La lana que se vende en las licitaciones proviene de esquilas bajo el protocolo Prolana

El Campo

Subasta del Centro de Acopio de Coronel Pringles

Buenos precios en la primera licitación virtual de lanas del año

02|05|21 09:01 hs.

Se realizó la primera licitación de lanas de 2021 del Centro de Acopio de Coronel Pringles, llevada a cabo en forma virtual, tal como está establecido y respetando los protocolos de la pandemia que atraviesa el mundo. 


Se presentaron a la venta más de 85.000 kilos de distintas razas y finuras y el resultado fue satisfactorio para los productores porque pudieron vender su producción a valores superiores a los del mercado local. 

Participaron alrededor de 60 productores, de localidades de la zona cercanas a Coronel Pringles, que pusieron a la venta 27 lotes de lana. En esta oportunidad, fueron cuatro las firmas compradoras que se presentaron, y tres las que adquirieron los lotes: Fuhrmann, Lempriere y Arg Wool.

“Se vendió el 100% de la lana ofertada, quedando muy satisfechos con los precios logrados, a pesar de lo complicado que está el mercado lanero”, resumió el ingeniero Jorge Pennini, Coordinador de Prolana Buenos Aires, quien estuvo acompañado durante la subasta por Arnaldo Aranda, presidente del Centro de Acopio de Lanas; y el productor Gastón Vega.
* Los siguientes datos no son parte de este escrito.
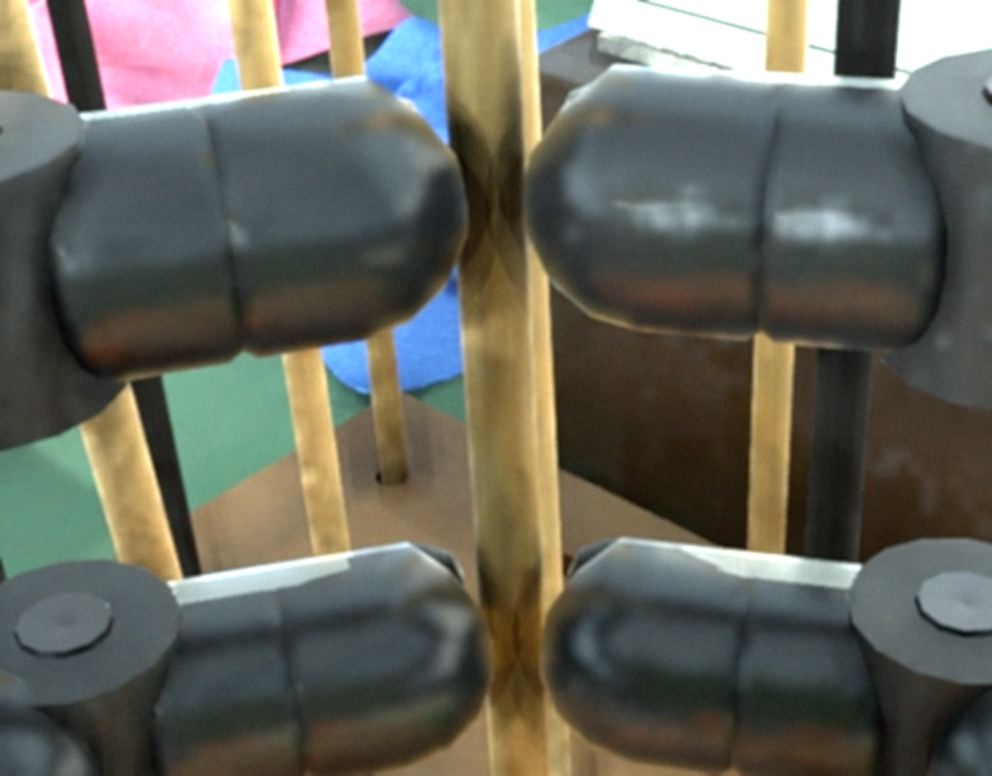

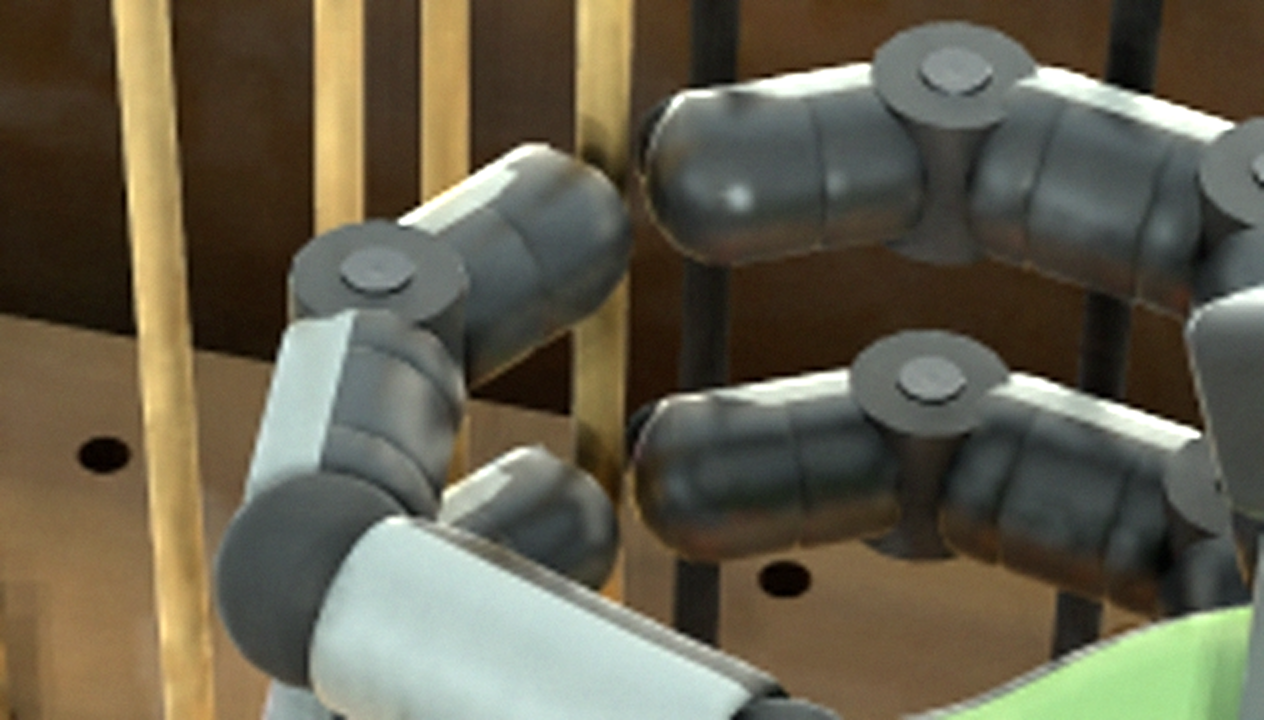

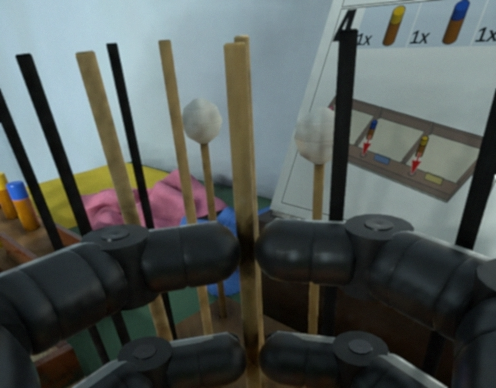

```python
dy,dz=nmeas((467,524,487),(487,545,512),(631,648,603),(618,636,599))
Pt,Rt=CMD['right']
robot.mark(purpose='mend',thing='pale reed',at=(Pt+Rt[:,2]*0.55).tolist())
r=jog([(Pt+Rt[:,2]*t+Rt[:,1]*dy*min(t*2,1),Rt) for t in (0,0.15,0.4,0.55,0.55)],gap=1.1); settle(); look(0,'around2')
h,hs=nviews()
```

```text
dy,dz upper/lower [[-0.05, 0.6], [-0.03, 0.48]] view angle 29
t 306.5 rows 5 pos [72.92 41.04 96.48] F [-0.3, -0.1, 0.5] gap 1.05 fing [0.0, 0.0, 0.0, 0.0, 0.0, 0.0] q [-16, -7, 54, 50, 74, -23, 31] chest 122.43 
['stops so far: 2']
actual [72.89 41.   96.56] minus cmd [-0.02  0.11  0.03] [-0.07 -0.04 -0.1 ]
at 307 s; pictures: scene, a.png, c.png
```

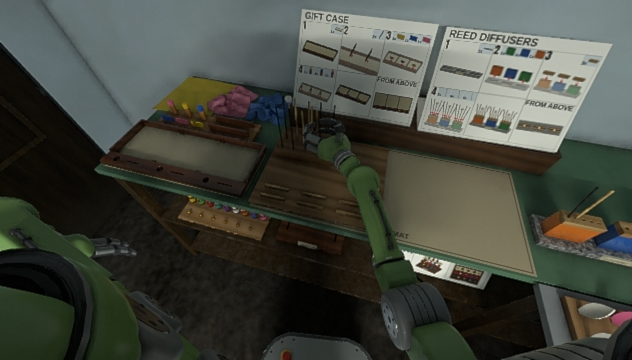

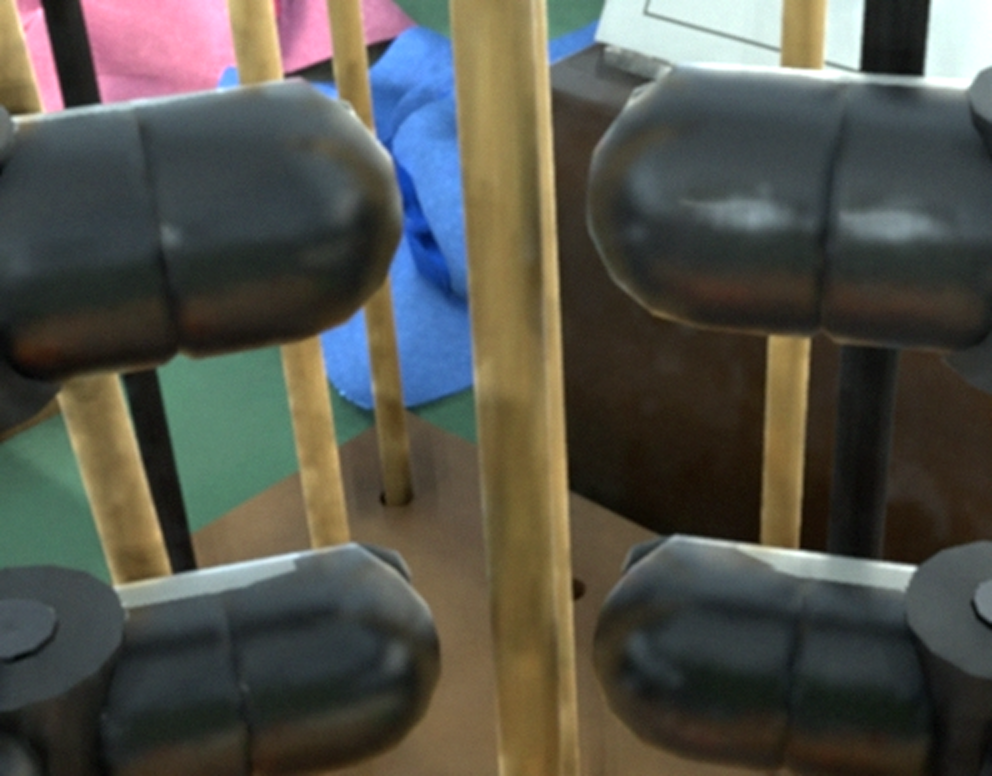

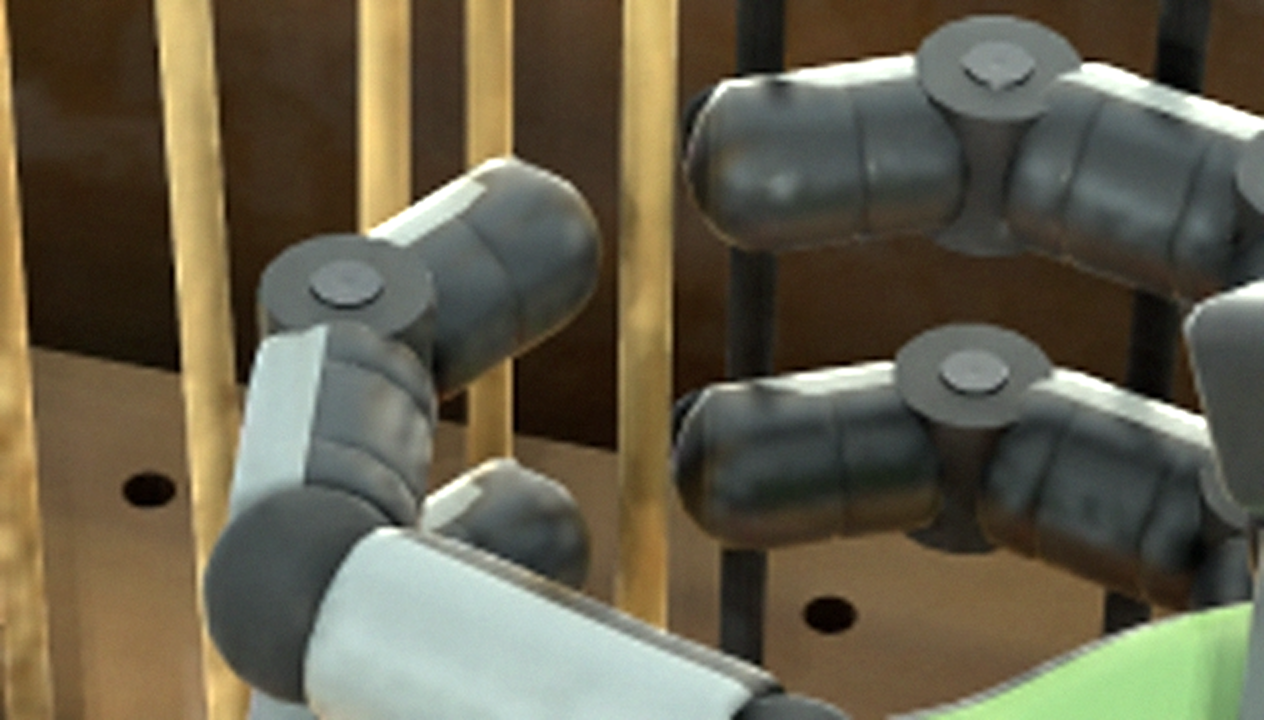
“Las ventas, para los valores que hay, fueron buenas, con tres empresas que ofertaron. Tuvo valores más altos la lana fina, y dentro de los valores de mercado fue una excelente licitación”, analizó Aranda. “Los precios tomando como referencia el mercado local fueron buenos, muy por encima de lo que se puede pagar en forma particular. En las lanas muy buenas se pagaron muy buenos precios, y en las malas y gruesas, los valores van decayendo porque hay poco interés”, explicó Pennini. 

La Unidad Ejecutora Provincial de la Ley Ovina viene impulsando este tipo de eventos, con esquilas bajo el protocolo Prolana, donde se realizan ventas bajo la modalidad de “Licitación Pública”. 

Esto permite que los productores puedan recibir de forma ordenada y transparente ofertas por sus lotes, lo que ha generado un significativo aumento del valor logrado por las lanas en la región.


El detalle de los lotes y los precios de la licitación


Volver a vender 
La licitación realizada el último 16 de abril fue la primera venta luego de la realizada allá por julio de 2019. A partir de ese momento primero el endurecimiento del mercado y luego la pandemia hicieron que no sea atractivo para los productores comercializar su lana. “En 2019 realizamos tres licitaciones y no se pudo vender más porque desapareció la financiación para las empresas y dejaron de comprar, porque ese es un instrumento fundamental para ellas”, explicó Pennini. 

La situación empeoró el año pasado con el Covid y el conflicto entre los Estados Unidos y China. “El mercado se planchó por eso los productores prefirieron no vender en todo 2020 y no hicimos ninguna licitación. Directamente no había precio. Ahora no hablamos de precios altos, pero sí de una estabilidad en el mercado, por eso se pudieron vender algunos lotes”, agregó el Coordinador Prolana bonaerense.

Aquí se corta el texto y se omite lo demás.